Ces conclusions relatives à la violation du droit à un procès équitable ont été complétées par la négligence médicale dont les frères ont fait l'objet pendant leur détention. Malgré les observations du gouvernement soulignant le nombre d'examens médicaux auxquels les détenus ont participé, il n'y avait pas d'informations spécifiques sur les raisons de ces rendez-vous, les traitements administrés ou l'état de santé actuel des détenus. Les frères Khatam ont non seulement été battus à plusieurs reprises pendant leur détention, mais Murtadha a également souffert de douleurs à la main, pour lesquelles les autorités pénitentiaires ont ignoré la recommandation du médecin de le transférer à l'hôpital. En outre, son état de santé général se serait également détérioré en raison des mauvaises conditions de détention et de la grève de la faim qu'il a entamée en août 2023 pour dénoncer ces conditions. La source a indiqué que Mohamed Khatam souffrait également de douleurs après une extraction dentaire sans suivi médical. Pour ces raisons, le Groupe de Travail a porté le cas devant le Rapporteur spécial sur la torture et autres peines ou traitements cruels, inhumains ou dégradants.

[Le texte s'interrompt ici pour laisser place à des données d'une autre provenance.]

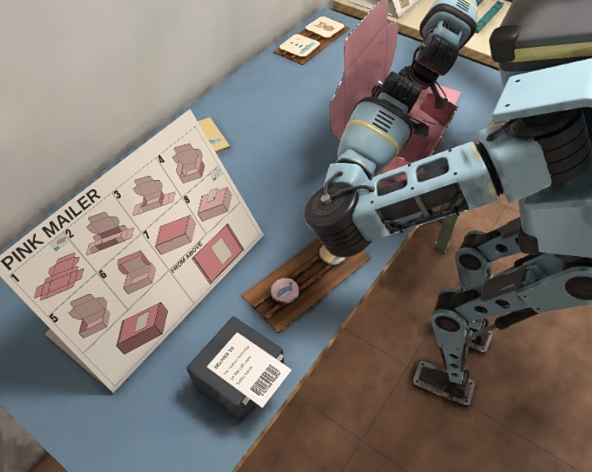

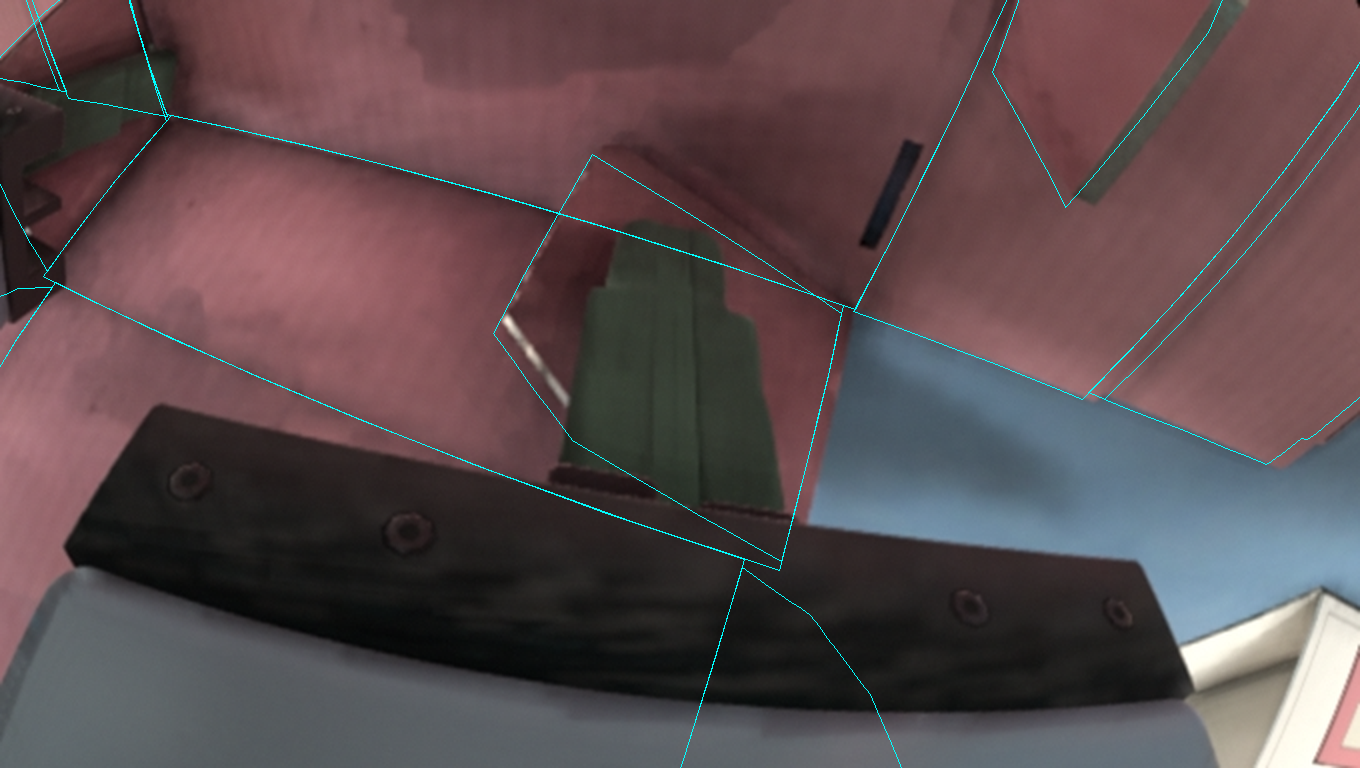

Par conséquent, le Groupe de Travail a estimé que les arrestations et les détentions des trois frères étaient toutes arbitraires au sens de la catégorie III, car elles ont gravement violé les droits des détenus à un procès équitable.

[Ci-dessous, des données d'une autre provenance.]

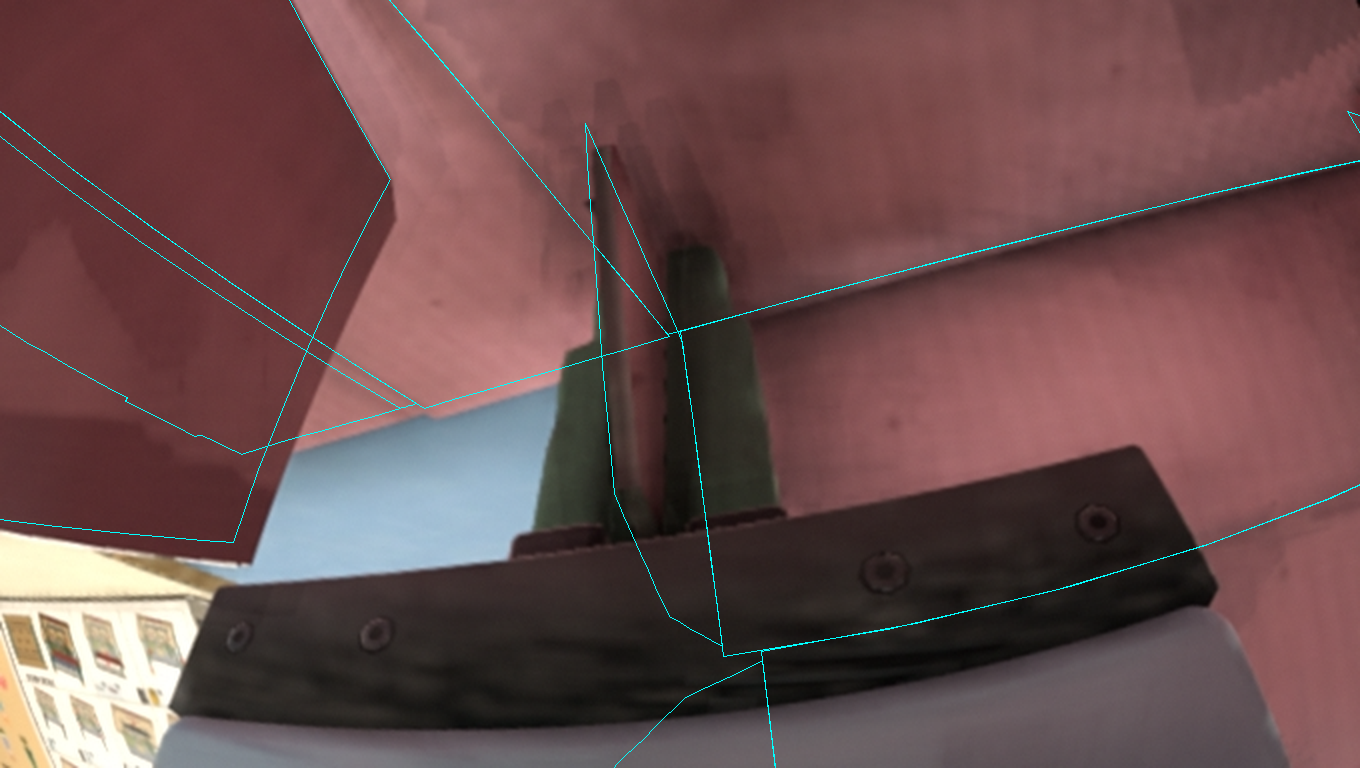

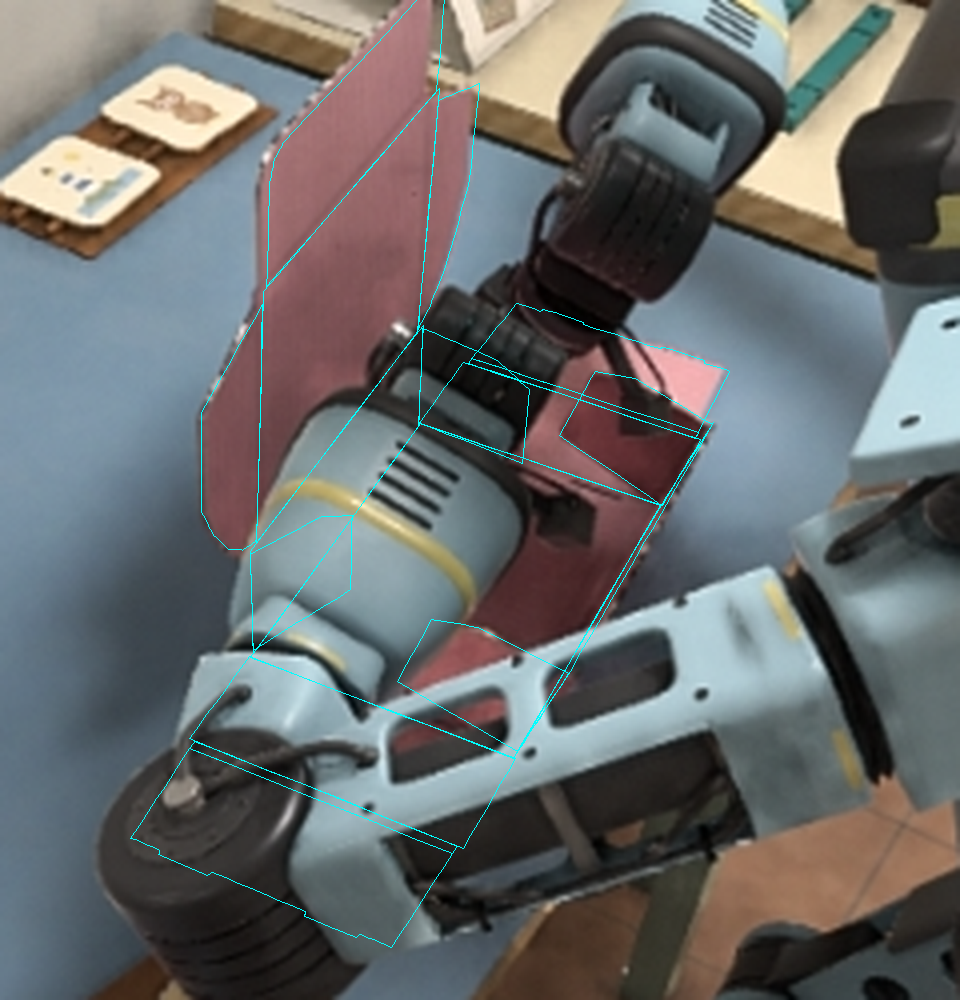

CONCLUSIONS DU GROUPE DE TRAVAIL DES NATIONS UNIES CONTRE LA DÉTENTION ARBITRAIRE
Compte tenu de ce qui précède, le Groupe de Travail des Nations Unies sur la détention arbitraire a considéré que la détention de Muntadhar Abdali Mohamed Khatam, Murtadha Abdali Mohamed Khatam et Mohamed Abdali Mohamed Hasan Khatam était arbitraire et relevait des catégories I et III, car leur privation de liberté était contraire aux articles 3 et 14 de la Déclaration Universelle des Droits de l'Homme et aux articles 9 et 14 du Pacte International Relatif aux Droits Civils et Politiques.

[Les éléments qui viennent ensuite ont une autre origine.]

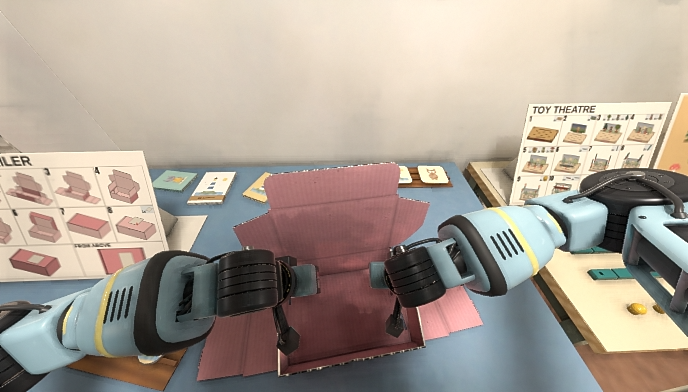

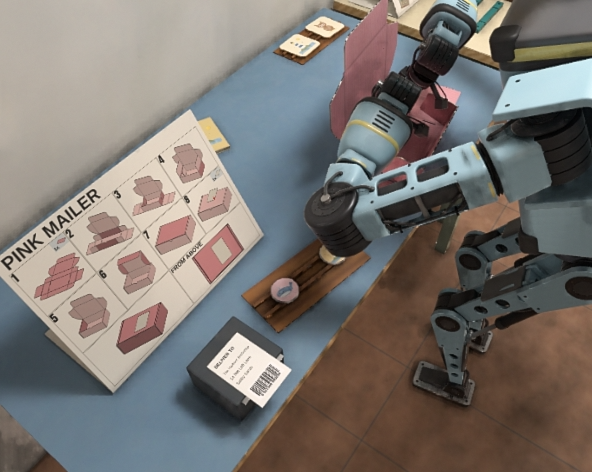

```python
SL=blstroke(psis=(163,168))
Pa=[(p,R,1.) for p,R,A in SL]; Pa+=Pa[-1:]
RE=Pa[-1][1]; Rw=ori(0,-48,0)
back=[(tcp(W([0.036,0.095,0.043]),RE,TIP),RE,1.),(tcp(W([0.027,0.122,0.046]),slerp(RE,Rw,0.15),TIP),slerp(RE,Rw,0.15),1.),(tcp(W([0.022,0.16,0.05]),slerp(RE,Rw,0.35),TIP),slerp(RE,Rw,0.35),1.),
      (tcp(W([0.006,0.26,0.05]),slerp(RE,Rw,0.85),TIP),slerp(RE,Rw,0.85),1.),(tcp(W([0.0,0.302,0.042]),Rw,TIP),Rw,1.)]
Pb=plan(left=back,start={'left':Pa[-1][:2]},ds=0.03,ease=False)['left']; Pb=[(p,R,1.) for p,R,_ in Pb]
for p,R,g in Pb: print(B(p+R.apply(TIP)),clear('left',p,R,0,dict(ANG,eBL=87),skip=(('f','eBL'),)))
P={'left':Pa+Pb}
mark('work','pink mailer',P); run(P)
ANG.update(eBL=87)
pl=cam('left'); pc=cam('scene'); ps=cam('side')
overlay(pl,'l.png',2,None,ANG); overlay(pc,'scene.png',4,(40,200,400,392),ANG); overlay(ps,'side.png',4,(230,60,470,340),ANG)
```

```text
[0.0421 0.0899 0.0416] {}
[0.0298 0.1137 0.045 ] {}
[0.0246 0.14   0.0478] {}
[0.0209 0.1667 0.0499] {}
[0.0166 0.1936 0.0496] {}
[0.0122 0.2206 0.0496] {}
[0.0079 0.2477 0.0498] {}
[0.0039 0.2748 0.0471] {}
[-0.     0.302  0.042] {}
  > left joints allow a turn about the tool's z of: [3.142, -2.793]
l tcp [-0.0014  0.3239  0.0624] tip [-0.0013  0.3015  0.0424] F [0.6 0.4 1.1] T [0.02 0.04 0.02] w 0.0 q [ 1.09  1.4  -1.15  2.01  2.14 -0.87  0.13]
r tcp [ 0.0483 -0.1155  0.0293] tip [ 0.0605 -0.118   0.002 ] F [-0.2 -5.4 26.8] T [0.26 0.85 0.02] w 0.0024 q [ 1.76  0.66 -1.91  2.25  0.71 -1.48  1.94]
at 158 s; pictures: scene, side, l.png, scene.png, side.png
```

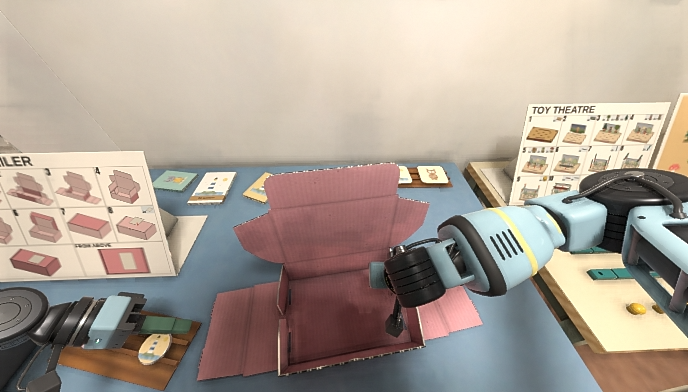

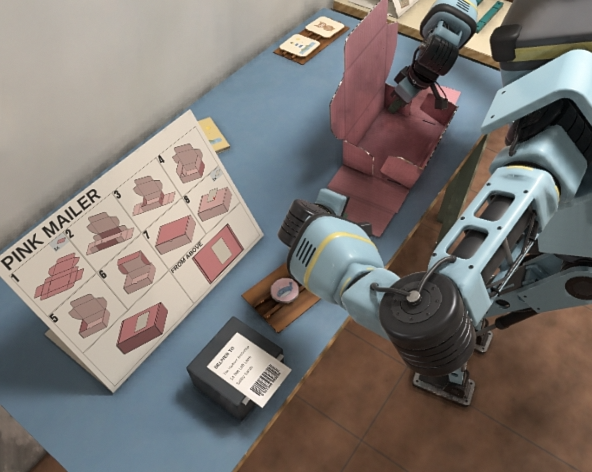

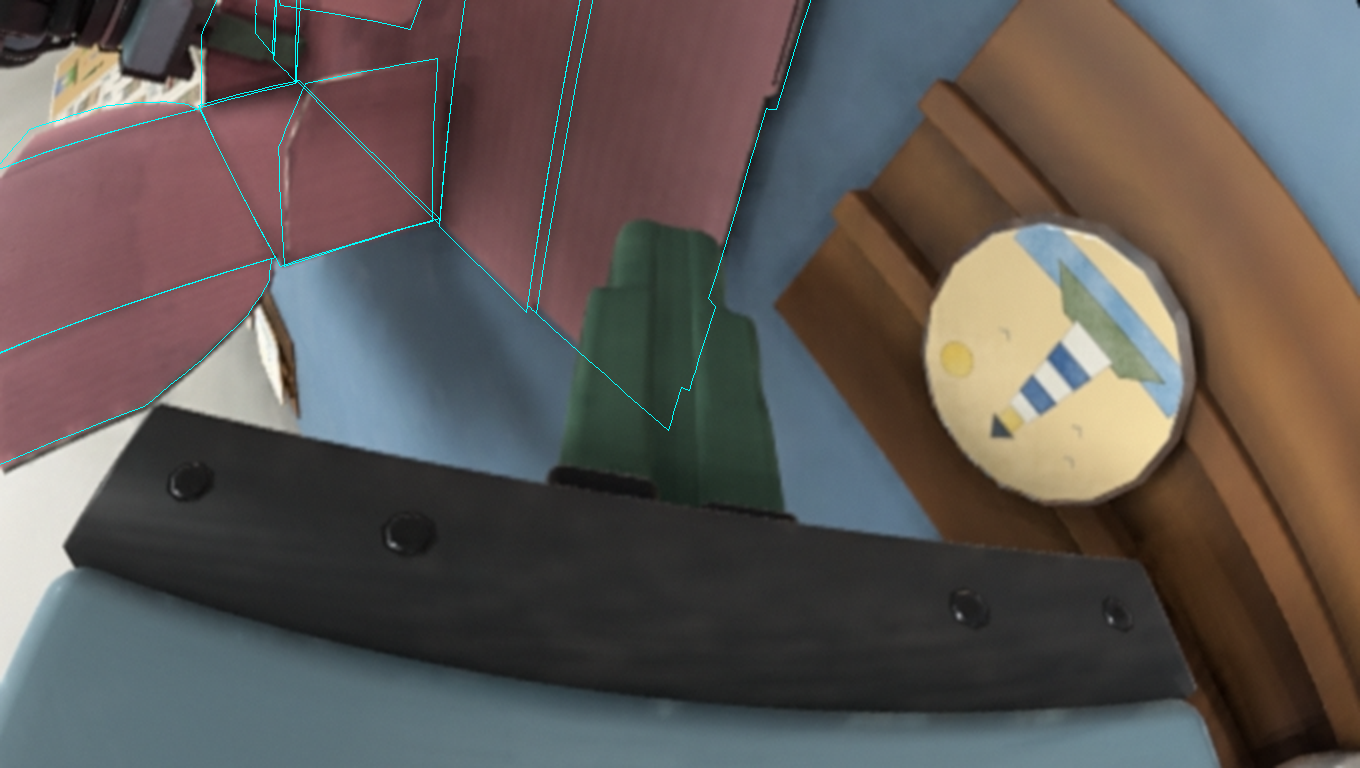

Le Groupe de Travail a recommandé au gouvernement bahreïnien de prendre sans délai les mesures nécessaires pour remédier à la situation de Muntadhar, Murtadha et Mohamed Khatam et la mettre en conformité avec les normes internationales pertinentes. Le Groupe de Travail a estimé que, compte tenu de toutes les circonstances de l'affaire, la solution appropriée consisterait à libérer immédiatement les frères Khatam et à leur accorder un droit exécutoire à une indemnisation et à d'autres réparations, conformément au droit international.
Le Groupe de Travail a noté que ce cas s'inscrit dans un contexte plus large d'arrestations et de détentions arbitraires au Bahreïn. Il a rappelé que, dans certaines circonstances, ces détentions arbitraires généralisées ou systématiques peuvent constituer des crimes contre l'humanité.